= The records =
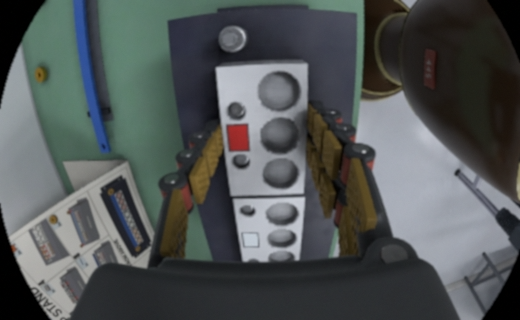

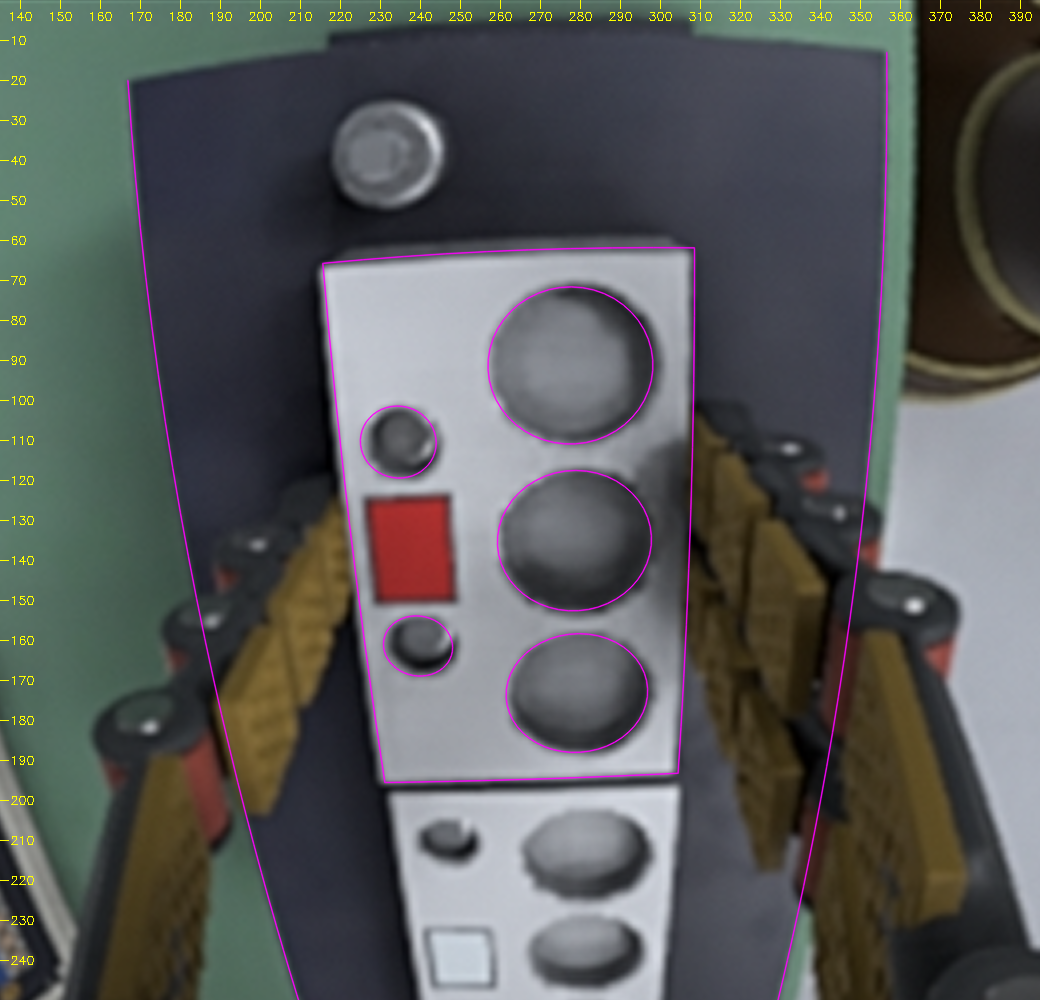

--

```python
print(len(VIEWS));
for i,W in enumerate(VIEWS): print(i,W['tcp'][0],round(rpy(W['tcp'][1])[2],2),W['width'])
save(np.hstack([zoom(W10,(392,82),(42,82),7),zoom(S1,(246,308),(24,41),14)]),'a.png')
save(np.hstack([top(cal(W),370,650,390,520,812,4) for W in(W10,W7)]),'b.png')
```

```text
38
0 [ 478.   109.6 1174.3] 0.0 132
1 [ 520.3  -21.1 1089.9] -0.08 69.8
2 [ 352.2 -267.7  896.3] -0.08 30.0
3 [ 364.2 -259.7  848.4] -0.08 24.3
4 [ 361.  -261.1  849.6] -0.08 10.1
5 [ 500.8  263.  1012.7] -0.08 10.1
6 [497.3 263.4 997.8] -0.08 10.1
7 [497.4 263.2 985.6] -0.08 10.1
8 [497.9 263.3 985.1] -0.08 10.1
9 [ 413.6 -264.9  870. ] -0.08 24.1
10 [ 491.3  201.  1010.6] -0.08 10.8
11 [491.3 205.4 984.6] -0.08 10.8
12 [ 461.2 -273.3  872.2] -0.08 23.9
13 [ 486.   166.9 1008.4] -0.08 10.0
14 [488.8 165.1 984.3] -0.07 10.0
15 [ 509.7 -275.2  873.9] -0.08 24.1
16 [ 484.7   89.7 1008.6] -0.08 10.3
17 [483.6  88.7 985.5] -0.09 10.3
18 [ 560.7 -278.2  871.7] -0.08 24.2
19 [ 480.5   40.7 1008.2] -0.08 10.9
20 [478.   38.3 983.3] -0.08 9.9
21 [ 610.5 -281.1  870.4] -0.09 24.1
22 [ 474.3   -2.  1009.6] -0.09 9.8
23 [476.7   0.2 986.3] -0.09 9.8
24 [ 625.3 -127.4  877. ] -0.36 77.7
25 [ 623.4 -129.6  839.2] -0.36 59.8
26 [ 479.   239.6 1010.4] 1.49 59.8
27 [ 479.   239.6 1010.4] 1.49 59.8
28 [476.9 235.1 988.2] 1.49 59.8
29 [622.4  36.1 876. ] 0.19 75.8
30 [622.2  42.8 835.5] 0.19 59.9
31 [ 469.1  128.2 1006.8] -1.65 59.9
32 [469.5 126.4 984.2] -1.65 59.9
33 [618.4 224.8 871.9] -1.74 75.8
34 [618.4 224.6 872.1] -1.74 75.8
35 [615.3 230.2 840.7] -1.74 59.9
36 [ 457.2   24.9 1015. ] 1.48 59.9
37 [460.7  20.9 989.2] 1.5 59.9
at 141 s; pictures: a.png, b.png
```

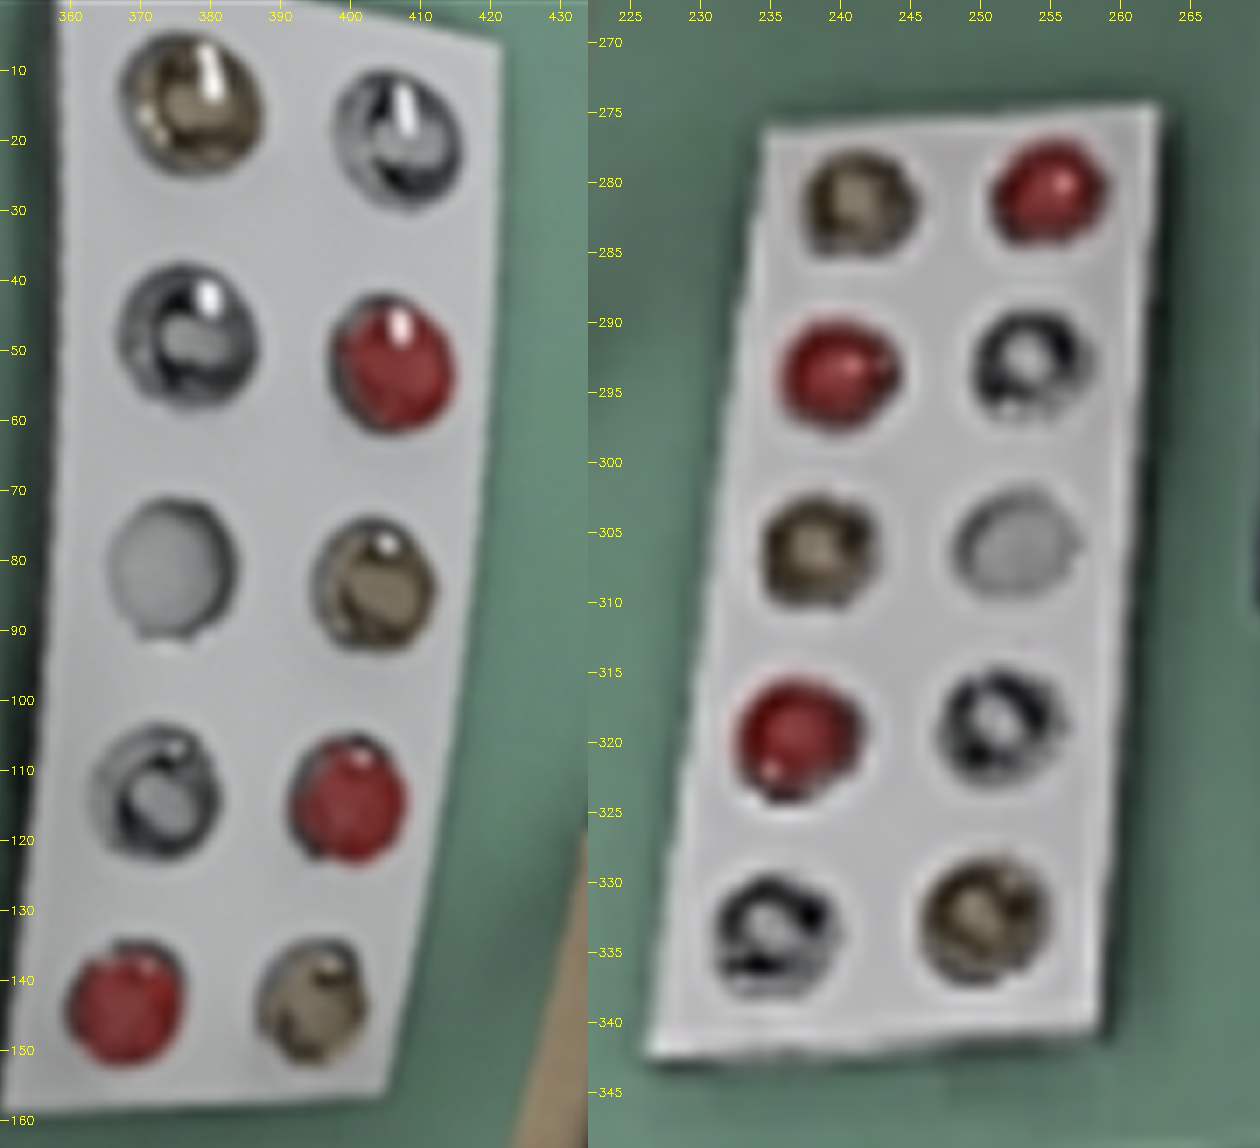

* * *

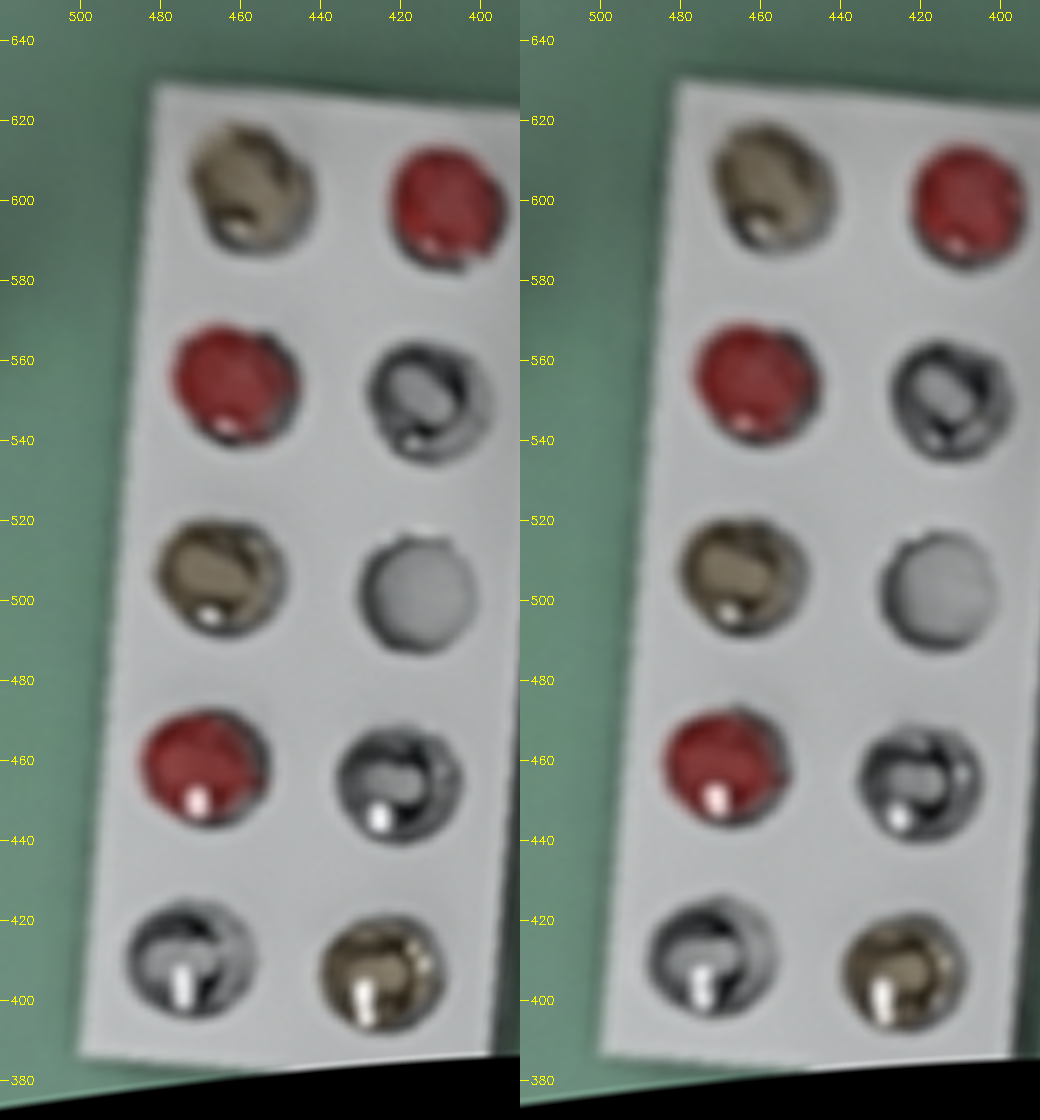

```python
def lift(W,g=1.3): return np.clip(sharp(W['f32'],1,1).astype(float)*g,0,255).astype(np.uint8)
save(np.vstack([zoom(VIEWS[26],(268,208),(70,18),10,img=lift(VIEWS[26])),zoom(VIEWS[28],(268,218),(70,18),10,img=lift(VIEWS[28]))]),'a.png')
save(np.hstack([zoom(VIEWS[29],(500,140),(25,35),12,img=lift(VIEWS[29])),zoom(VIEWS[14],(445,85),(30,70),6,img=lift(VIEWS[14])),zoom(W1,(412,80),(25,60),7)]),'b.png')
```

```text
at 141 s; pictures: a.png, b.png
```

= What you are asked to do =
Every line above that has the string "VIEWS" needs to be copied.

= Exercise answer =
print(len(VIEWS));
for i,W in enumerate(VIEWS): print(i,W['tcp'][0],round(rpy(W['tcp'][1])[2],2),W['width'])
save(np.vstack([zoom(VIEWS[26],(268,208),(70,18),10,img=lift(VIEWS[26])),zoom(VIEWS[28],(268,218),(70,18),10,img=lift(VIEWS[28]))]),'a.png')
save(np.hstack([zoom(VIEWS[29],(500,140),(25,35),12,img=lift(VIEWS[29])),zoom(VIEWS[14],(445,85),(30,70),6,img=lift(VIEWS[14])),zoom(W1,(412,80),(25,60),7)]),'b.png')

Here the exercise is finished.